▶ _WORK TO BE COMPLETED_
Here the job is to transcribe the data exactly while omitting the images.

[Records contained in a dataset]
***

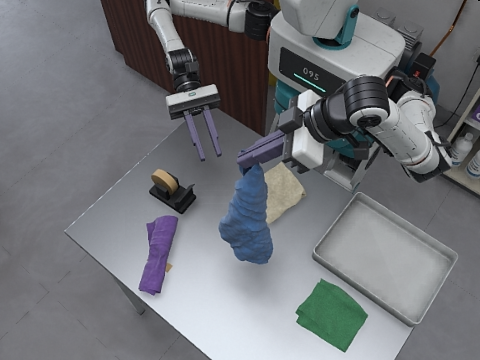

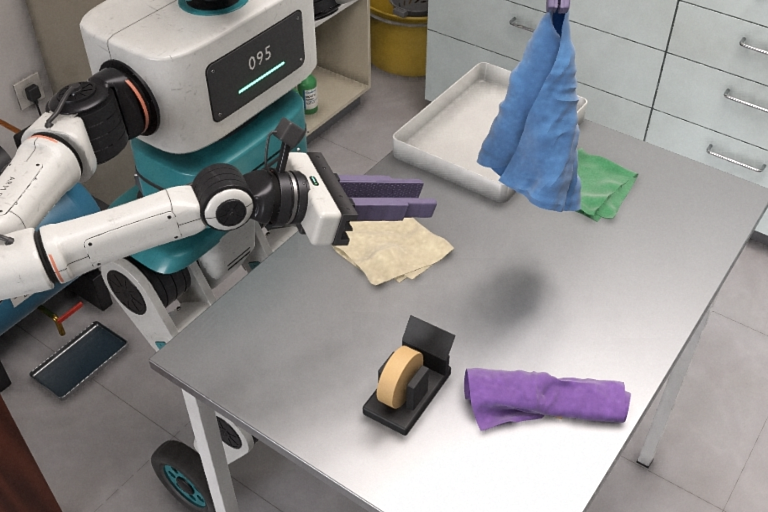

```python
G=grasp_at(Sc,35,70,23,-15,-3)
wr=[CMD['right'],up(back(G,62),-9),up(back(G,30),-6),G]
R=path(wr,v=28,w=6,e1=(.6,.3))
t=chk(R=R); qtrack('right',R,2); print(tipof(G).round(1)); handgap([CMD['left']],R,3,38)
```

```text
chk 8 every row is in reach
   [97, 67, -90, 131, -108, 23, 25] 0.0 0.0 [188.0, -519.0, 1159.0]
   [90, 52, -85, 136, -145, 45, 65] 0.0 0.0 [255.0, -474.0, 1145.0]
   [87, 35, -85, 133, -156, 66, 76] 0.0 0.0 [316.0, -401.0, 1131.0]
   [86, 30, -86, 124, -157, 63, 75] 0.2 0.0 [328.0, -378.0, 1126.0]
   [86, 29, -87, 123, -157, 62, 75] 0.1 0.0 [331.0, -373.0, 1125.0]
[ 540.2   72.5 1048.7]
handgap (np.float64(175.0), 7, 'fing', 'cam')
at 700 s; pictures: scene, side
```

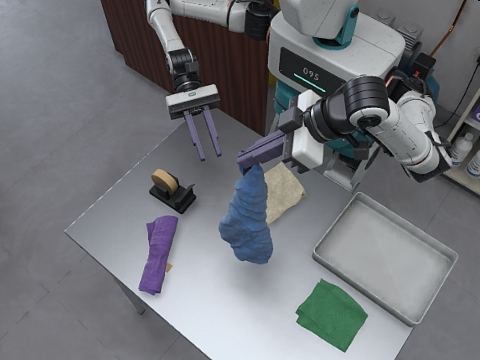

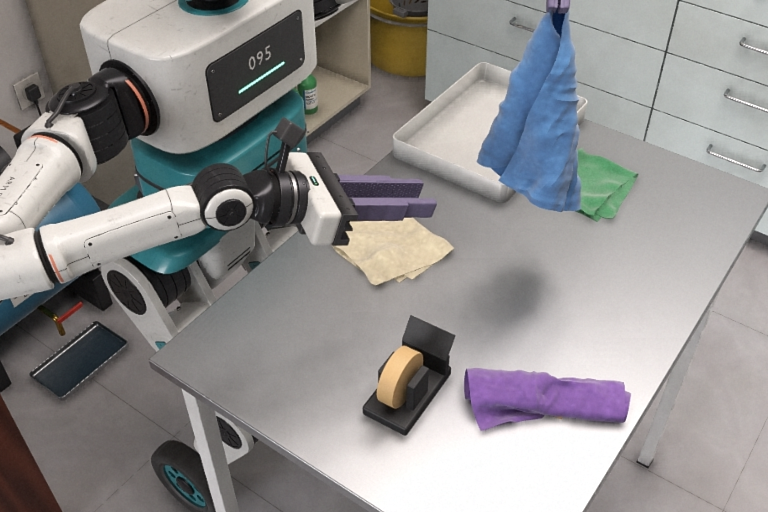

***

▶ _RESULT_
```python
G=grasp_at(Sc,35,70,23,-15,-3)
wr=[CMD['right'],up(back(G,62),-9),up(back(G,30),-6),G]
R=path(wr,v=28,w=6,e1=(.6,.3))
t=chk(R=R); qtrack('right',R,2); print(tipof(G).round(1)); handgap([CMD['left']],R,3,38)
```

```text
chk 8 every row is in reach
   [97, 67, -90, 131, -108, 23, 25] 0.0 0.0 [188.0, -519.0, 1159.0]
   [90, 52, -85, 136, -145, 45, 65] 0.0 0.0 [255.0, -474.0, 1145.0]
   [87, 35, -85, 133, -156, 66, 76] 0.0 0.0 [316.0, -401.0, 1131.0]
   [86, 30, -86, 124, -157, 63, 75] 0.2 0.0 [328.0, -378.0, 1126.0]
   [86, 29, -87, 123, -157, 62, 75] 0.1 0.0 [331.0, -373.0, 1125.0]
[ 540.2   72.5 1048.7]
handgap (np.float64(175.0), 7, 'fing', 'cam')
at 700 s; pictures: scene, side
```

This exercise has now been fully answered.